Methodologie

Zoek dit woord op in WikiWoordenboek
Uit Wikipedia, de vrije encyclopedie

Methodologie is de studie van de wetenschappelijke methoden, de procedures en werkwijzen, die moeten worden gebruikt om kennis te verwerven en om de wetenschap vooruit te helpen. Elke vakdiscipline heeft eigen methoden en technieken en vaak ook een specifieke organisatie met onderzoekers, leerstoelen en vakliteratuur, waar deze specifieke methodologie wordt bestudeerd.

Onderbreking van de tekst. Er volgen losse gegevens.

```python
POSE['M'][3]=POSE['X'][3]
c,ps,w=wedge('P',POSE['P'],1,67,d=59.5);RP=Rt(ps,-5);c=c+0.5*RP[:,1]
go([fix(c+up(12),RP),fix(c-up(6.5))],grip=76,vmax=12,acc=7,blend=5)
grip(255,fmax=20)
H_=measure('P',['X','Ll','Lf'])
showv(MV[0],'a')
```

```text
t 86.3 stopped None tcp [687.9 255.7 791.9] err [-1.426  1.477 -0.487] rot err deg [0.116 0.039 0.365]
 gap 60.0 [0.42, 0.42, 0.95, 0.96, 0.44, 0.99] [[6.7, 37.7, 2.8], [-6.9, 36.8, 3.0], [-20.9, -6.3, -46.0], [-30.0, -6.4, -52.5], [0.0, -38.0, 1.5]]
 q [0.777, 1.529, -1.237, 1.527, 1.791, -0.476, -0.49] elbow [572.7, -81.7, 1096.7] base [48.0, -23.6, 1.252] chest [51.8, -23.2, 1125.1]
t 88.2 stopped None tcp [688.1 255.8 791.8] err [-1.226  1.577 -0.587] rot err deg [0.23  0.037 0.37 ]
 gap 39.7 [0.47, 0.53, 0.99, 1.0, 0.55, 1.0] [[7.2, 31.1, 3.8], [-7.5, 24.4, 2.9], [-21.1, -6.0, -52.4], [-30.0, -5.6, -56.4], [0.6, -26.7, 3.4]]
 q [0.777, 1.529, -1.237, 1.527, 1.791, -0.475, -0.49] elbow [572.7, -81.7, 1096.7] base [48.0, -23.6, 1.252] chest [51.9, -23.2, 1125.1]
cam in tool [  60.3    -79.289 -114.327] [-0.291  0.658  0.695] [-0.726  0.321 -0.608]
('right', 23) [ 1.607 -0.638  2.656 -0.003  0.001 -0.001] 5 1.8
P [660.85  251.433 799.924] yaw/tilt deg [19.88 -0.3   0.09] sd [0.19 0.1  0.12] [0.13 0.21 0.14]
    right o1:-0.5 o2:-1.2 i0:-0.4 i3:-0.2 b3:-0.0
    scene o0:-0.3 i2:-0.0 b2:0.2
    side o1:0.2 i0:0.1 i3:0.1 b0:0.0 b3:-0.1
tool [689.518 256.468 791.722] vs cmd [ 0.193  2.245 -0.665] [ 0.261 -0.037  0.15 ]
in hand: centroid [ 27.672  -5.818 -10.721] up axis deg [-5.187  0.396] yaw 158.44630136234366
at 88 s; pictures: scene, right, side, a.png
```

Er zijn ook algemene methoden, technieken en principes die voor alle wetenschappen gelden, en deze beginselen worden bestudeerd in de wetenschapsfilosofie.

Algemeen[bewerken | brontekst bewerken]

Methodologie wordt ook wel methodenleer of methodiek genoemd. De term stamt van het Griekse meta (na), hodos (weg), logos (leer), en betekent letterlijk "leer van de af te leggen weg". Tegenwoordig heeft het begrip verschillende betekenissen:

  1. de analyse van de principes van methodes, regels, theorieën en uitgangspunten gebruikt door vakdisciplines
  2. de ontwikkeling van methoden, die worden aangewend binnen vakgebieden
  3. de in een onderzoek of ontwikkeling aangewende methoden
  4. een specifieke procedure of verzameling van procedures.

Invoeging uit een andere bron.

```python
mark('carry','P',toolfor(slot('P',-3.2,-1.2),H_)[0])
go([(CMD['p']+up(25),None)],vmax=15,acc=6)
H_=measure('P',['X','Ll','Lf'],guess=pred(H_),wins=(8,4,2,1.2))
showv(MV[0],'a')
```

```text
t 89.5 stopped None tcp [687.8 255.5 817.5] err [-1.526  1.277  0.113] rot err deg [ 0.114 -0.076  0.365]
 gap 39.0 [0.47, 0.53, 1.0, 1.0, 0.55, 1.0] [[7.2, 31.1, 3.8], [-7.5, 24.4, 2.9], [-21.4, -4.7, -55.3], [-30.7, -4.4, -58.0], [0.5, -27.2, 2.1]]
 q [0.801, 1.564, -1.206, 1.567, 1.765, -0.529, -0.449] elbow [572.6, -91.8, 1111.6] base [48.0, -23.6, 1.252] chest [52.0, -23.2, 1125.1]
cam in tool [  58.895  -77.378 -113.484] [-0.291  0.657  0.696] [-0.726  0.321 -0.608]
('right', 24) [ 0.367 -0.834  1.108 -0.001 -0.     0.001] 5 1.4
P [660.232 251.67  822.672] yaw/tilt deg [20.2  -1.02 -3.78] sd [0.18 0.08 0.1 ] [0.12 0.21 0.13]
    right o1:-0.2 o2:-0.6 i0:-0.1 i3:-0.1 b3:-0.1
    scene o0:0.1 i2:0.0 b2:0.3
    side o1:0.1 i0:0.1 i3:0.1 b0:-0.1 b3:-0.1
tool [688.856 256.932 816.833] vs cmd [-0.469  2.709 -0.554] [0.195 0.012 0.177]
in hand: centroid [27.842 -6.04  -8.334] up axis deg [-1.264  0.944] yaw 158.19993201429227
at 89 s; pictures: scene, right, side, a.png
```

Deze laatste betekenis wordt met name in Engelstalige landen veelvuldiger gebruikt. Een specifieke procedure wordt daar vaak meteen een methodologie genoemd, terwijl men in het Nederlands van een methode of procedure zou spreken.

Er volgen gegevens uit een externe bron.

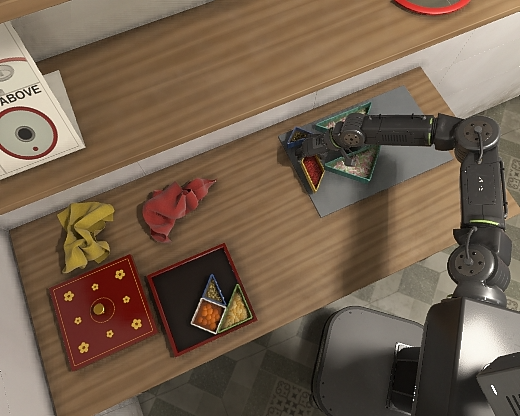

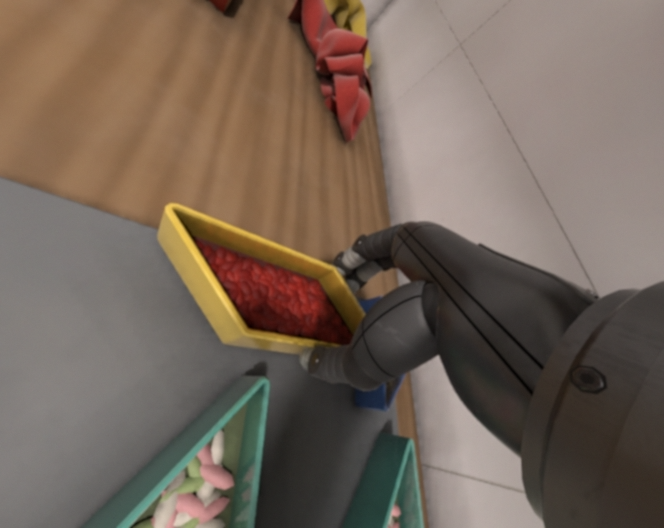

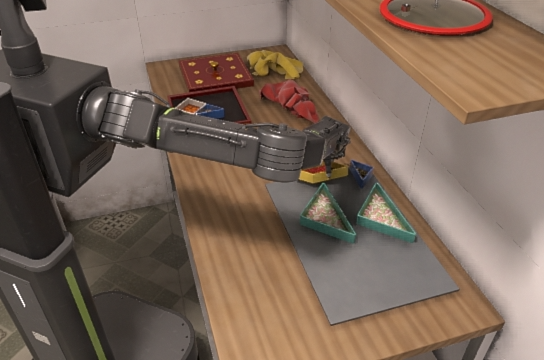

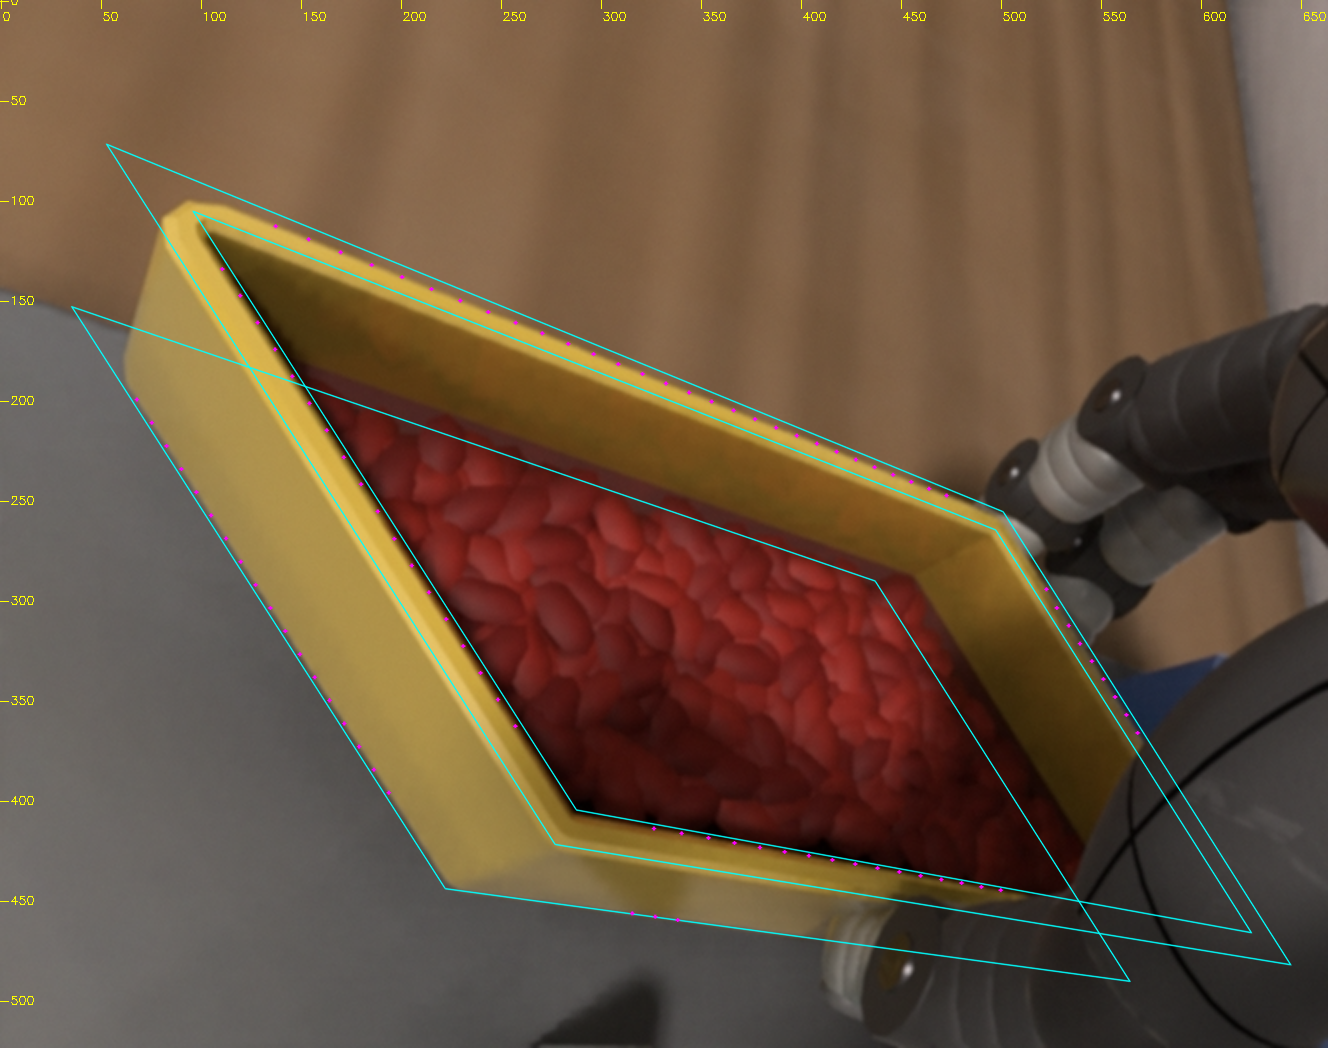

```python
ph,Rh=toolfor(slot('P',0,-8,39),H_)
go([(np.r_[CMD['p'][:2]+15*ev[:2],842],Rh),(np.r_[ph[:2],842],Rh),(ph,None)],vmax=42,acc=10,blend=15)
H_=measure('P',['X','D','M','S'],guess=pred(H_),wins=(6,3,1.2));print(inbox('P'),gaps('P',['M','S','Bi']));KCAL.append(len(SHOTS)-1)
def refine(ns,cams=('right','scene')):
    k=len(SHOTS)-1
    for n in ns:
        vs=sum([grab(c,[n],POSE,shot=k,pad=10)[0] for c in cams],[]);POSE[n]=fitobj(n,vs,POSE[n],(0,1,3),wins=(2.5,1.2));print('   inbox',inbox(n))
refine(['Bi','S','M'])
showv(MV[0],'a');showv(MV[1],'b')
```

Historie van de methodologie[bewerken | brontekst bewerken]

De leer van de kennisontwikkeling is oorspronkelijk het sluitstuk van de logica. De basis van dit vak is gelegd door Aristoteles. Hij onderscheidde een leer van begrippen, van uitspraken, van redeneringen en van de kennisontwikkeling. En dit laatste werkte hij ca. 300 BC uit in z'n Analytica posteriora. Sinds de Renaissance zijn in de kennisleer vanuit herinterpretatie en actualisering van die klassieke teksten nieuwe inzichten ontwikkeld. Het bekendste voorbeeld is René Descartes die met zijn Discours de la méthode uit 1637 de basis legde voor de analytische werkwijze.

De term methodologie zelf is voor het eerst gebruikt in de 17e-eeuwse Duitse schoolfilosofie. In de 18e eeuw was het synoniem met logica en dialectiek in de betekenis van "discipline van de methodenreflectie". Men onderzocht hier de regels voor het uitvinden van de waarheid en haar bewijsvoering. Het begrip had toen ook een nu vergeten betekenis van het meedelen van erkende waarheden. Eind 18e eeuw kwam Immanuel Kant in zijn boek Kritik der reinen Vernunft met een transcendentale methodenleer. Hieronder verstond Kant een geheel van bepalingen van de formele voorwaarden voor een systeem van de zuivere rede. In de 19e eeuw werd de methodenleer weer opgevat in de traditionele 18e-eeuwse betekenis van logica. Methodologie werd met filosofen als John Stuart Mill en Wilhelm Wundt de aanduiding voor de praktische aanwending van de logica in het onderzoek en de kennisontwikkeling.

Het heeft tot halverwege de 20e eeuw geduurd voor de methodologie zich tot zelfstandig specialisme ontwikkelde. De Inleiding tot de logica en methodologie van Gerard Heymans uit 1941 was een eerste boek in Nederland, dat expliciet over methodologie handelde. Later werd het boek Methodologie: grondslagen van onderzoek en denken in de gedragswetenschappen uit 1961 van Adriaan de Groot een standaardwerk voor de sociale wetenschappen.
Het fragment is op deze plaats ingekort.